A revolution in manufacturing is underway that may enable the most sensitive pieces of a nuclear weapons program to be transferred and produced around the globe. In the Additive Manufacturing (AM) process, 3-D printing machines build objects of virtually any shape from digital build files—the essential data telling printers how to construct an object—by laying down successive layers of material.1 Since objects are built from scratch, one can make products in shapes and to standards impossible under any other method, and the digital nature of this automated process takes most of the skill out of fabrication. AM allows the manufacture of better products, with less effort, and at a fraction of the cost of traditional methods. As a result, it is hardly surprising that General Electric, Aerojet Rocketdyne, and the Chinese People’s Liberation Army are already using AM to print sophisticated metal parts for jet engines, rocket propulsion systems, and fighter aircraft, respectively.2
Like many disruptive technologies, however, AM has a dark side. The widespread adoption of AM will make it easier for countries to acquire nuclear weapons, and more difficult for the international community to detect and stop them. If building the bomb is like solving a giant jigsaw puzzle, one of the hardest parts is simply getting all the necessary pieces.3 Attempts to buy or build these items—such as the components of a gas centrifuge—are fraught with obstacles and set off alarm bells to the existence of a covert weapons program. In contrast, with a 3-D printer and the right digital build files, a country can print many of the specialized components for a nuclear program quickly, with little technical skill, and at low cost. Moreover, hiding such a fabrication effort would be much easier than under traditional manufacturing methods, rendering obsolete many of the international community’s tools for spotting illicit nuclear activity. In short, AM may provide a way for countries to print the pieces of the nuclear jigsaw indigenously before anyone notices.
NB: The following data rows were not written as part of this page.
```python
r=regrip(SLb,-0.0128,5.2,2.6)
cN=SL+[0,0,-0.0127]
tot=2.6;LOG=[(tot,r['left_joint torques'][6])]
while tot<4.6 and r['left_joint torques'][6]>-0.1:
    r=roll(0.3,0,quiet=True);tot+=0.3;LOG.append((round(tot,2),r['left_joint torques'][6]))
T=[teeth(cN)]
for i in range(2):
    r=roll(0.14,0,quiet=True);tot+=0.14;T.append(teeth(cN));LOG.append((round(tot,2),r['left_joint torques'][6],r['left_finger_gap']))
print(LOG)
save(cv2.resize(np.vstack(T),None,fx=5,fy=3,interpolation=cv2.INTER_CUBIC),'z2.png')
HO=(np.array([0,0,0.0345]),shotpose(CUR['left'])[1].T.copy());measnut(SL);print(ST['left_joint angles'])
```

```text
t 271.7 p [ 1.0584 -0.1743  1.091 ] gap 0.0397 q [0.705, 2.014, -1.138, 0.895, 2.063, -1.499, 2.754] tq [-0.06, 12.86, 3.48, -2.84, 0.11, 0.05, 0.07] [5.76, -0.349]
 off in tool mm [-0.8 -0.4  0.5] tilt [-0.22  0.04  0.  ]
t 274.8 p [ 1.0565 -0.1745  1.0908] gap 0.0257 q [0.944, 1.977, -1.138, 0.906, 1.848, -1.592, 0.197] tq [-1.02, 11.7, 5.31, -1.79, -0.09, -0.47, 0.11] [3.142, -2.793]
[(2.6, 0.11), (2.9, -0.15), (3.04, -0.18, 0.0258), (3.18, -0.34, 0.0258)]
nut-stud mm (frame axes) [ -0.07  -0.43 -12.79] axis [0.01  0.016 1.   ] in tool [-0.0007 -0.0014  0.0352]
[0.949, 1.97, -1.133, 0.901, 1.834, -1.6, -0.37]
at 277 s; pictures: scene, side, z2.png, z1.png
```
Fortunately, the proliferation potential of AM has not yet fully materialized, so the United States can still lead an international effort to prevent an AM-enabled cascade of nuclear weapons proliferation before it is too late. This multifaceted problem demands a strategy that combines the bottom-up efforts of expert working groups and top-down attention from the highest levels of national governments and international organizations. Together, they can work to create new multilateral frameworks, update existing control regimes, and develop technical fixes that will allow the world to reap the benefits of AM while mitigating its proliferation dangers...
1 “3D Printing Scales Up,” The Economist, September 7, 2013, http://www.economist.com/ news/technology-quarterly/21584447-digital-manufacturing-there-lot-hype-around-3dprinting-it-fast.
2 Andrew Zaleski, “GE’s Bestselling Jet Engine Makes 3-D Printing a Core Component,” Fortune, March 5, 2015, http://fortune.com/2015/03/05/ge-engine-3d-printing/; “Aerojet Rocketdyne Successfully Demonstrates 3D Printed Rocket Propulsion System for Satellites,” Reuters, December 15, 2014, http://www.reuters.com/article/2014/12/15/idUSnGNX8FQrs1+1d8+GNW20141215; Brooke Kaelin, “World’s Largest 3-D Printed Titanium Aircraft Part on Display in China,” 3-D Printer World, August 19, 2013, http://www.3dprinterworld.com/article/worlds-largest-3d-printed-titanium-aircraft-partdisplay-china.
3 Matthew Kroenig, Exporting the Bomb: Technology Transfer and the Spread of Nuclear Weapons (Ithaca: Cornell University Press, 2010); David Albright, Peddling Peril: How the Secret Nuclear Trade Arms America’s Enemies (New York: Free Press, 2010).